DETAILED DESCRIPTION OF A PREFERRED EMBODIMENT Fig. I shows generally as 10 apparatus and process for the production of purified hydrogen at a desired pressure PF comprising a hydrogen source 12 and thermoelectric module heat transfer unit 14 linked through suitable conduits as hereinafter described to each of a plurality of metal hydride generators (hydrogen compressors) 16 (three in the embodiment shown). Hydrogen source 12 is preferably a water electrolyser which generates hydrogen gas,

typically, at positive pressure, for example, up to 100 psi. The hydrogen when produced is wet and contains caustic and oxygen impurities. Hydrogen is passed through conduit 18 to the cooling surface 20 of thermoelectric module 14 activated by a DC source 22. At surface 20, water contained in the gas is condensed and run-off through conduit 24.

Compressors 16 contain a metal, such as nickel in the form of powder, suitable to react with hydrogen to form metal hydride.

Cooled hydrogen gas from module surface 20 is sent through conduit 26 to each of units 16a, 16b, 16c, etc. in a suitable selective manner to utilize the continuously produced cooled hydrogen. For example, when reactor 16a is hot and pressurized, hydrogen therefrom is controllably released through conduit 28a as the desired product at pressure PF and subsequently in a timely fashion out of 28b, 28c, etc.

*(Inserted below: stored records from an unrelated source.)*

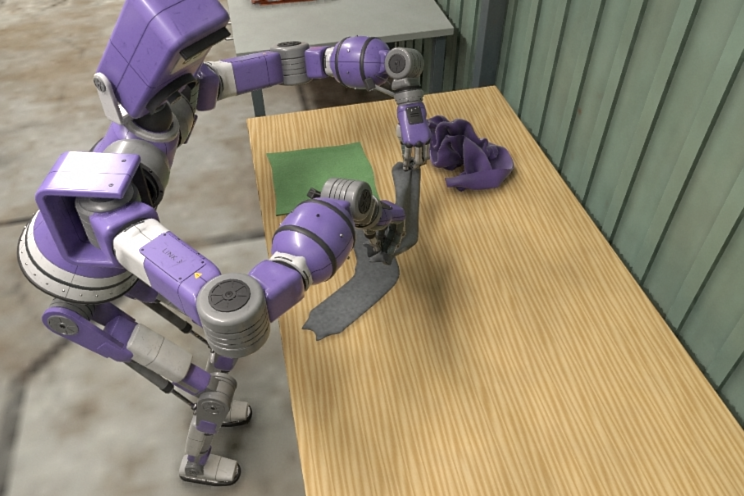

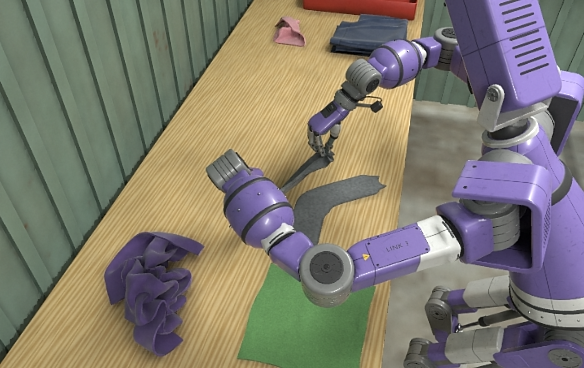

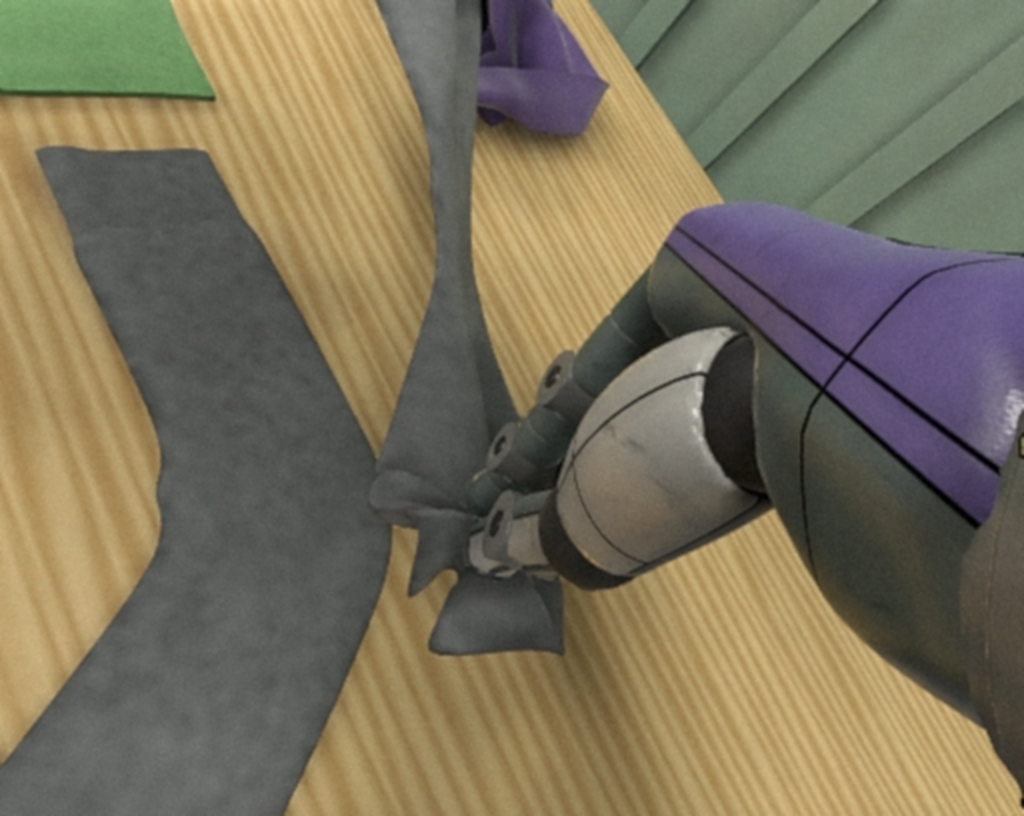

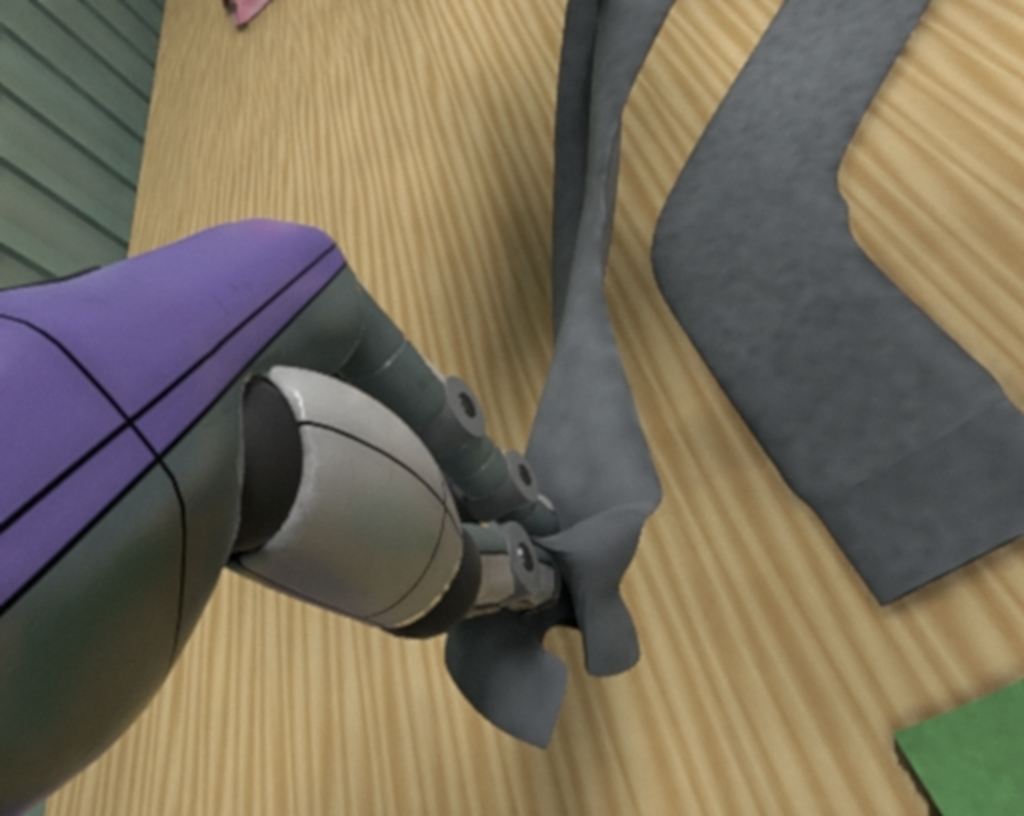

Since this stage does not require cooled hydrogen addition, the latter, from the module is used to fill 16b or 16c, etc. as appropriate in their respective cycles.

Once metal has been regenerated in 16a, and pressurized hydrogen removed, the cold hydrogen is preferably added to 16a to enhance the rate of cooling of the metal while the metal is still hot, and the cycle is repeated.

In an analogous manner, heat generated at the'hot'end 30 of module 14 is transferred through water/steam conduits 32 at the appropriate stage of each unit 16a, 16b, 16c, etc. cycle, to selectively raise, in turn, the temperature of each unit 16a, 16b, 16c, etc. in order to continuously, efficiently, effectively utilize the heat generated at module end 30.

In a further analogous manner, any surplus heat produced at electrolyser hydrogen source 12 may, likewise, stepwise, selectively be utilized to reinforce the heat provided by module end 30 to units 16a, 16b, 16c, etc., through conduit 32.

The continuous self-monitoring aspect of the apparatus and process results from the use of an algorithmical software-loaded microprocessor control module 34 electronically linked as shown by the dotted lines to electrolyser 12, Peltier thermoelectric module 14, temperature and pressure monitors contained within units 38 and electrically-controlled control valves 40. Power is supplied by supply 36.

Thus, the aforesaid embodiment provides a method and apparatus for producing pressurized hydrogen at a desired pressure in a continuous manner by means of a plurality of hydrogen compressors operating in stepwise fashion in association with a thermoelectric module

and electrolyser. Accordingly, favourable heat transfers and thermal main balances can be suitably effected.

In alternative embodiments, a methanol reformer or other hydrogen generating process may be used to provide the hydrogen gas to be satisfactorily pressurized.

Although this disclosure has described and illustrated certain preferred embodiments of the invention, it is to be understood that the invention is not restricted to those particular embodiments. Rather, the invention includes all embodiments which are functional or mechanical equivalence of the specific embodiments and features that have been described and illustrated.